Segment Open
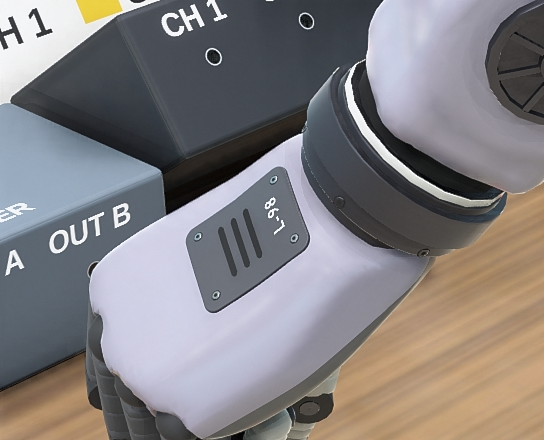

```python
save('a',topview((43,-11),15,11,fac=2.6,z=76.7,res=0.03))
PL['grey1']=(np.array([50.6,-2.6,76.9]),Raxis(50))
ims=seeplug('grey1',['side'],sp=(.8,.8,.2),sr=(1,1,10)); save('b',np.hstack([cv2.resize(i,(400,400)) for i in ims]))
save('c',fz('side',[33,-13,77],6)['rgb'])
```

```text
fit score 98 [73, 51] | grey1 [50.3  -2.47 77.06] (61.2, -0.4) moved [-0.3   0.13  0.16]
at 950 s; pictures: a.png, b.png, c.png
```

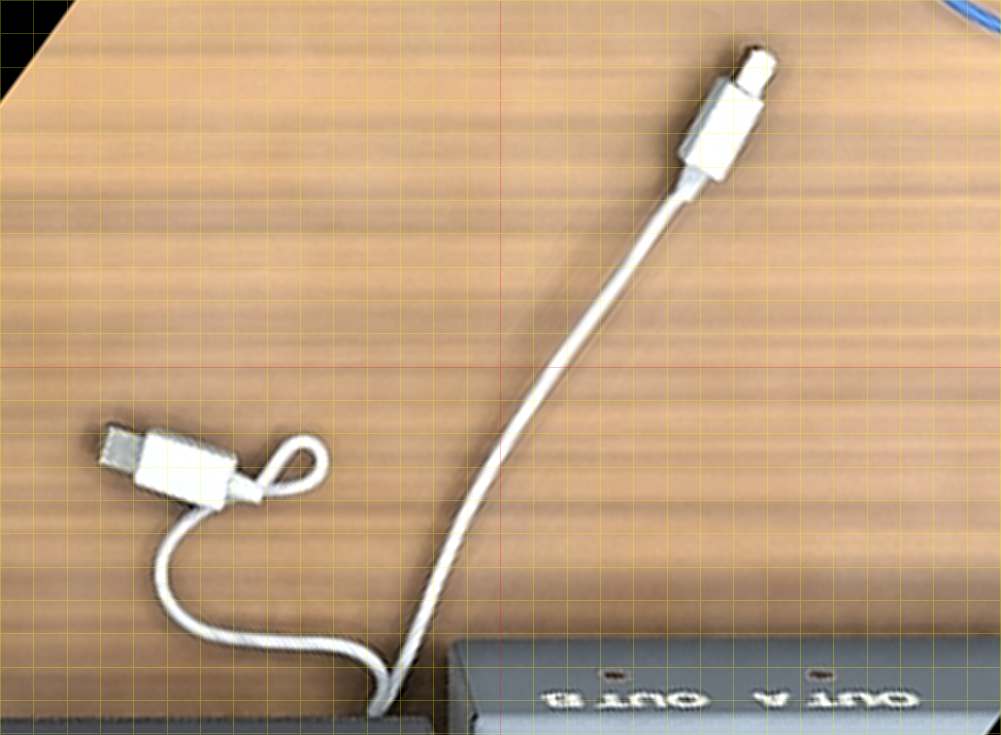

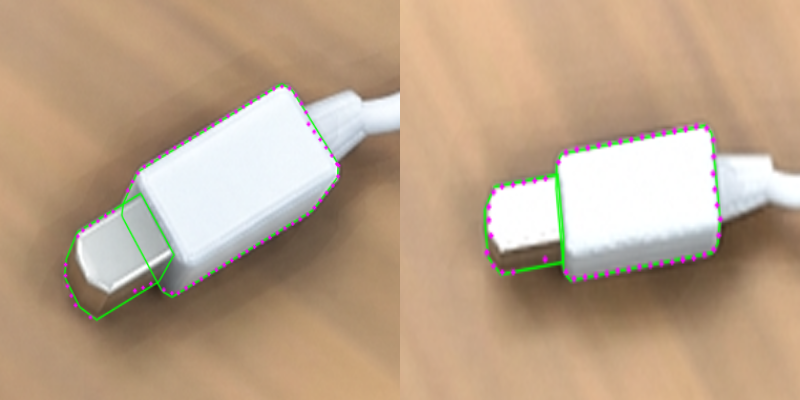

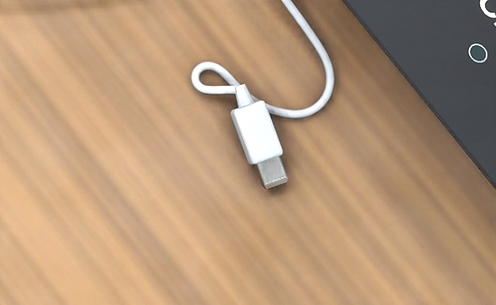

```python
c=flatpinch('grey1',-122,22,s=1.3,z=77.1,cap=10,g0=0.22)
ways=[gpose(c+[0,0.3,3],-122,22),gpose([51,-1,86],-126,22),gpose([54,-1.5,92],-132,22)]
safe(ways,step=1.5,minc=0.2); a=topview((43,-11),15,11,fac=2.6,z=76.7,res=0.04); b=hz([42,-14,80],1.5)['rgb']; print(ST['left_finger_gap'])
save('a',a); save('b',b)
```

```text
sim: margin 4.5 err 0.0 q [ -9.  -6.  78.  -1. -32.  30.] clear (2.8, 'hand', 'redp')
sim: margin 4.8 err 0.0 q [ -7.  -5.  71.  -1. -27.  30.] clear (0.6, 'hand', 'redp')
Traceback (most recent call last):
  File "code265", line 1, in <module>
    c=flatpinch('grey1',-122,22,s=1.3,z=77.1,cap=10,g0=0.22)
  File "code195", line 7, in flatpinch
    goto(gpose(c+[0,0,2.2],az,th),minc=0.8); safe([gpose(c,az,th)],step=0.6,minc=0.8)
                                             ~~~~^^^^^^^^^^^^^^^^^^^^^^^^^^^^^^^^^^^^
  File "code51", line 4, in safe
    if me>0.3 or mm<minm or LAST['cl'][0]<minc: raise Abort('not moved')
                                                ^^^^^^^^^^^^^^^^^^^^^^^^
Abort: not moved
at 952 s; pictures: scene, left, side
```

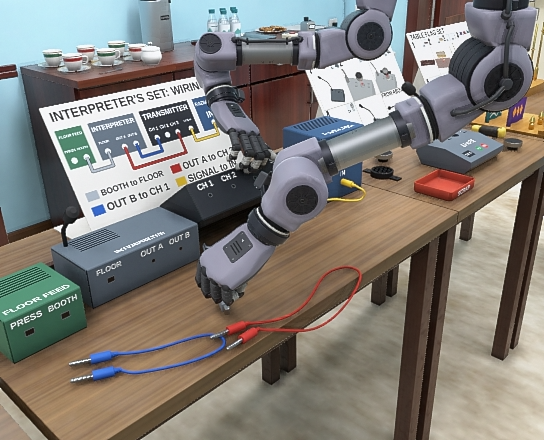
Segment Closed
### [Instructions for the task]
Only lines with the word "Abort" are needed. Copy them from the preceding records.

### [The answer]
    if me>0.3 or mm<minm or LAST['cl'][0]<minc: raise Abort('not moved')
Abort: not moved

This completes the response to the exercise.